Yesterday I wrote that Republicans have a reasonable argument to make that their tax cut does not tilt in favor of the rich, but that it’s going too far to say that it tilts toward the middle class. Veronique de Rugy and Chris Edwards both take issue with my post. (Edwards thinks my post was directed at the two of them; I didn’t actually have them specifically in mind, but probably had some of their writings in the back of my head.)
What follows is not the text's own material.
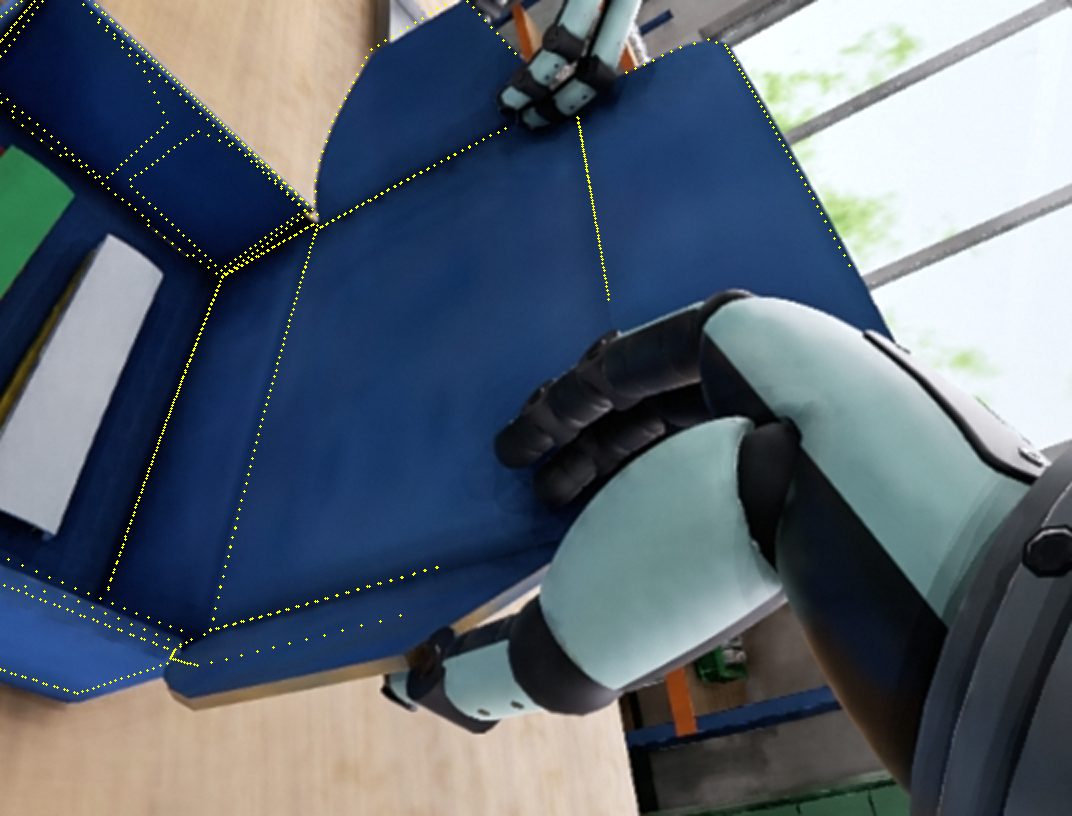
They’re quite right that I used the wrong chart. This is actually two mistakes in one, since I wrote up a correction last night and then somehow failed to hit “publish” (I just did it). But using the right chart doesn’t make a material difference. Under a broad definition of the middle class (households with an income between $20,000 and $200,000), its share of the federal tax burden falls from 50.1 to 49.7 percent. Under a narrow definition (households making between $40,000 and $75,000), its share falls from 10.2 to 10 percent. This does not seem like a tilt toward the middle class worth writing about.
We do, however, have a real difference. Both de Rugy and Edwards suggest that it’s wrong to include payroll taxes as part of the taxes people pay because the bill is concerned with income taxes, not payroll taxes. It’s by excluding payroll taxes that they conclude there’s a significant tilt toward the middle class. I think this is a weird way of looking at the effect of the bill on tax burdens.
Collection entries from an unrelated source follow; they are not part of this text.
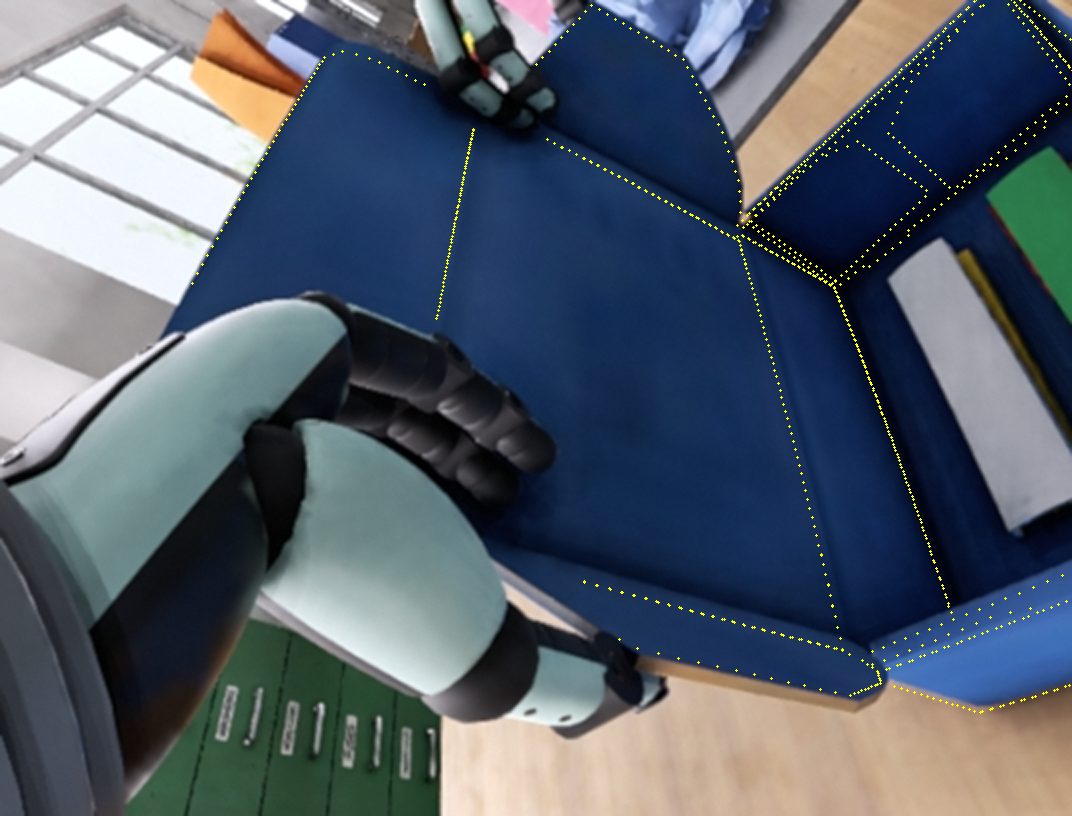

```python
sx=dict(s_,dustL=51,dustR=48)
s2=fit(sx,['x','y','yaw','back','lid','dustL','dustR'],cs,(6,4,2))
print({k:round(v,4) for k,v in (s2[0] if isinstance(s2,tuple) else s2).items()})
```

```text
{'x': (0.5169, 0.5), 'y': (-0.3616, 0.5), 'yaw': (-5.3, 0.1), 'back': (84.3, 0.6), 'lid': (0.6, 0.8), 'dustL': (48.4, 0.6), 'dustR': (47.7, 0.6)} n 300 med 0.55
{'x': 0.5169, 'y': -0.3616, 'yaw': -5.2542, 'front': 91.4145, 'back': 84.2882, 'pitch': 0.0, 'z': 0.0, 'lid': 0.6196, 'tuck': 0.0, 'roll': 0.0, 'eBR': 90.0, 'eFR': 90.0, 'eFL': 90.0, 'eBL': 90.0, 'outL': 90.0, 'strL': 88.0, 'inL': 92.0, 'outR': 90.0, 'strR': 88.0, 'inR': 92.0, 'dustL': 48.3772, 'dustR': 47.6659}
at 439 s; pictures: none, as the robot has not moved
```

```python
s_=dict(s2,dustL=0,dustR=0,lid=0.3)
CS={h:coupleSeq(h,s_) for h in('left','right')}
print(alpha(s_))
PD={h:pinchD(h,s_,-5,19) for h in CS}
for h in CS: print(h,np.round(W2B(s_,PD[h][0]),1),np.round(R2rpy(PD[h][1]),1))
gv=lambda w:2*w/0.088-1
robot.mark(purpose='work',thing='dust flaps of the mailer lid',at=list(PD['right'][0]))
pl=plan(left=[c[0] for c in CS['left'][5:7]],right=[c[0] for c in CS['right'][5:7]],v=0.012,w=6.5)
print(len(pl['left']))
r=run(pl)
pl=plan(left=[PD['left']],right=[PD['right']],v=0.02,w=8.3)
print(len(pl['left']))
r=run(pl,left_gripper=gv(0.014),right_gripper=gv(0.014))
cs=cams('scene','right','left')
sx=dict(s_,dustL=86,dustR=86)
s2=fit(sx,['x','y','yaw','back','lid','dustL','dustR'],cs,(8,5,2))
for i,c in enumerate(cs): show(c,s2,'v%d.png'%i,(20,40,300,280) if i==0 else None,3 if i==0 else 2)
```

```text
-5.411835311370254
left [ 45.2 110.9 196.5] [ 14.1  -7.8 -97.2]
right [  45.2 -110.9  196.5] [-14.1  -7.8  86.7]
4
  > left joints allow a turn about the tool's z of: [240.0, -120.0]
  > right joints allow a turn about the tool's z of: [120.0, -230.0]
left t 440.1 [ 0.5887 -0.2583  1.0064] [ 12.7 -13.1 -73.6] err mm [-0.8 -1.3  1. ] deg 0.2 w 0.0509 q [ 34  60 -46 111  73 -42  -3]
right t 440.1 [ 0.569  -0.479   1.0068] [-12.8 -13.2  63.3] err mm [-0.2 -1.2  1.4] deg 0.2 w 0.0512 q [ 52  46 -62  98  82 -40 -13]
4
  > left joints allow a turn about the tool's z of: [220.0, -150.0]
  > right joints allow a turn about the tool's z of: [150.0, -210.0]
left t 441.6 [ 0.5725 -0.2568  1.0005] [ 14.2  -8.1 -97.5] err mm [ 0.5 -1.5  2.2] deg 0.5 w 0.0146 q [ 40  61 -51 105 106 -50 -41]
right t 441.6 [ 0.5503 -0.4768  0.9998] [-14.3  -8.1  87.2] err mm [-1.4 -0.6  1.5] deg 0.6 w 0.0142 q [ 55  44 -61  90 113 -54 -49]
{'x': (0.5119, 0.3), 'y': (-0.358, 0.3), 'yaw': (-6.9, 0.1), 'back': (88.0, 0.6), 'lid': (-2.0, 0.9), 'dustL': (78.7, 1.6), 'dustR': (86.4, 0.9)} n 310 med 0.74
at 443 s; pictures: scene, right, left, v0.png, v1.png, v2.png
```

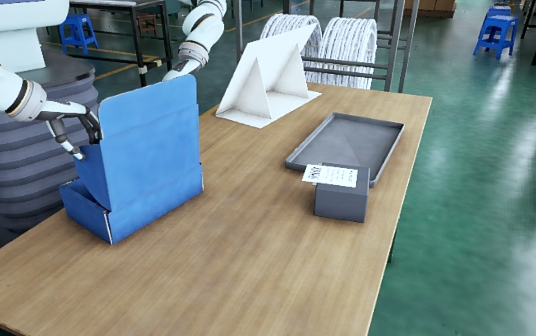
First of all, the bill actually does include a provision that is intended to offset payroll-tax liabilities. Second, the Senate considered, and rejected, an attempt to have the bill offset more payroll-tax liabilities. Third, doing tax-policy analysis this way would generate odd results.
So, for example, consider a bill that does nothing but eliminate the estate tax. Everybody understands that the direct benefits of this bill would accrue to inheritors of large estates. Everybody understands that repeal of the estate tax would cause the middle class to pay a slightly larger share of the tax burden. Using the de Rugy/Edwards methodology–as Edwards uses it in this post–we would have to deny this obvious truth. We’d have to say, No, no, you can’t look at the total federal tax burden, because the bill concerns only the estate tax. And it repeals the estate tax equally for everyone. It’s an across-the-board tax cut!
I’d be for repealing the estate tax, but I wouldn’t jump through hoops to pretend that the distributional consequences are other than what they are. Republicans chose to cut taxes in a way that leaves the distribution of the total federal tax burden between middle-income and high-income households largely unchanged. It’s a defensible choice. It’s also the best way to describe what they did.